Maybe he came upstairs thinking he’d crawl into his bed, but his spot was taken. I don’t know how long he stood there. I don’t know how long he waited before he lifted the lamp from her side of the bed and smashed it onto her head.
That’s when I woke up.
She is screaming. The one blow isn’t enough. She tries to get up; the lamp isn’t even broken. George looks at me and then picks the lamp up again and swings it at her. The porcelain vase that is the base explodes against her head. By then I am out of bed. He tosses aside what remained of the lamp — blood streaming down his fingers — picks up the telephone, and throws it to me.
“Call it in,” he says.
I stand facing him, wearing his pajamas. We are the same, like mimes, we have the same gestures, the same faces, the family chin, my father’s brow, the same mismatched selves. I am staring at him, not knowing how this is going to work out. A disturbing gurgling sound prompts me to dial the phone.

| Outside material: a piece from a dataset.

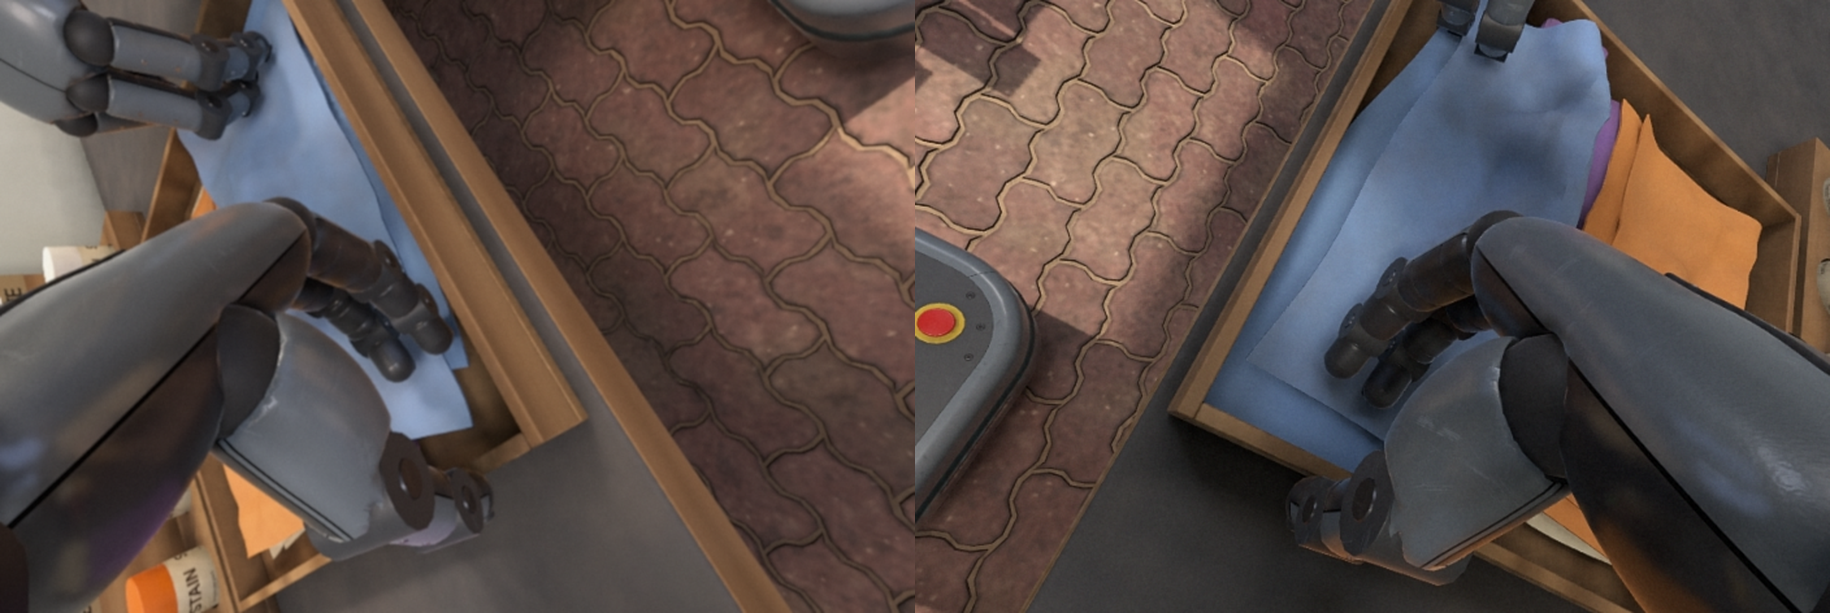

Accidentally, I drop the phone. I bend to pick it up, and my brother’s foot catches me under the chin, kicking me hard; my head snaps back. I am down as he leaves the room. I see his hospital gown under his clothes, hanging out like some kind of tail. I hear George’s heavy footfall as he goes down the stairs. Jane is making an alarming noise. I reach across the floor, pull the phone towards me, and dial “0.” I dial “0” like it is a hotel, like I expect someone to answer. There is a long recording, a kind of spoken word essay about what the “0” button can do for you, and I realize it will be forever before a real person comes on. I hang up and after several shaky attempts am able to dial “911.”